Not even an expensive trial lawyer could save Tom DeLay

Tom DeLay (l) was all smiles before he was convicted.
Tom DeLay (l) was all smiles before he was convicted. (Photo by John Anderson)

1) JUSTICE DELAYED! Just before Thanksgiving – yet another reason to celebrate – a Travis County jury convicted former U.S. House Majority Leader Tom DeLay of money laundering and conspiracy, in connection with his Texans for a Republican Majority PAC. The verdict was a long time coming and will be appealed, but jurors didn't buy DeLay's version of the Bart Simpson defense: Everybody does it, he didn't do it, and it wasn't a crime anyway. Sentencing is scheduled for January.

2) BUDGET DISASTER So much for the Texas economic miracle: The state faces a biennial deficit estimated anywhere from $20 billion to $28 billion and has already directed state agencies to slash 7.5% of their general revenue spending. As Speaker Joe Straus said, whatever happens now, the ruling Texas GOP has no one to blame but itself.

3) TIMOTHY COLE PARDONED Cole was posthumously exonerated in 2009 by District Judge Charlie Baird (the state's first posthumous exoneration), but it took more than a year for Gov. Rick Perry to finally issue a pardon.

4) TCEQ VS. EPA See "Top 10 Environmental Stories."

5) TEXAS DROPS OUT OF RACE TO THE TOP Oh, states' rights, has Gov. Rick Perry exhausted your usefulness? In January, the governor used the "federal interference" argument to justify not filing Texas' request for Race to the Top funds, throwing an application – that took Texas Education Agency staff 800 hours to complete – out the window, flushing with it $700 million for Texas schools.

6) STATE BOARD OF MISEDUCATION The SBOE further embarrassed Texas this spring with battles over the social studies curriculum; the far-right members inserted even more archconservative ideology into the standards. Even conservatives couldn't stomach the shenanigans, as November elections tilted at least one and possibly more seats back to the reality-based community.

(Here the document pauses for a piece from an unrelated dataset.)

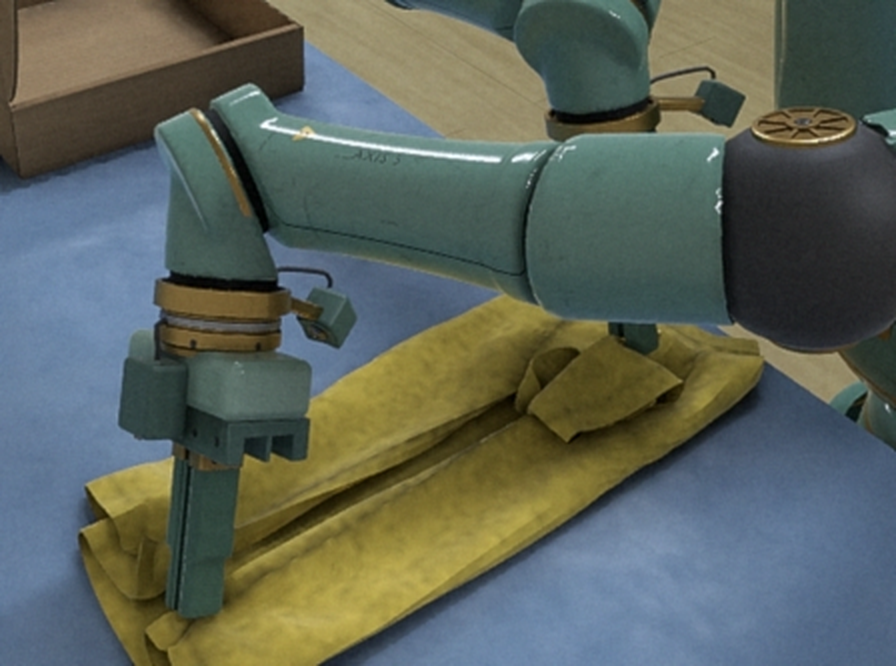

7) OVER OUR DEAD BODIES Hustling easy votes against "Obamacare," Attorney General Greg Abbott added Texas to a suit against the U.S. departments of Health and Human Services, Treasury, and Labor, arguing that provisions in the federal health care reform legislation requiring people to buy insurance are unconstitutional. Texas continues to lead the nation in uninsured and underinsured citizens.

8) 'CORPUS CHRISTI' VS. RICK PERRY A group of Tarleton State University theatre majors' plans to perform a one-act student workshop production of Terrence McNally's Corpus Christi should never have been headline news. Then Gov. Rick Perry and Lt. Gov. David Dewhurst joined the chorus of homophobic threats and protests, forcing university administrators to cancel the March performance. Dewhurst had the gall to call himself "a strong defender of free speech" – except speech he doesn't like.

9) KILLER KELLER UNWARNED See "Top 10 Criminal Justice Stories."

10) SUPREMES CONSIDER STRIPPER SURCHARGE Two lower courts found the infamous $5-per-customer fee on live nude entertainment in venues serving alcohol – aka the "titty tax" – unconstitutional, but that's not stopping the state from collecting it or defending it in court. On March 25, the Texas Supreme Court heard the latest appeal from the Attorney General's Office. Expect a decision sometime in the next decade.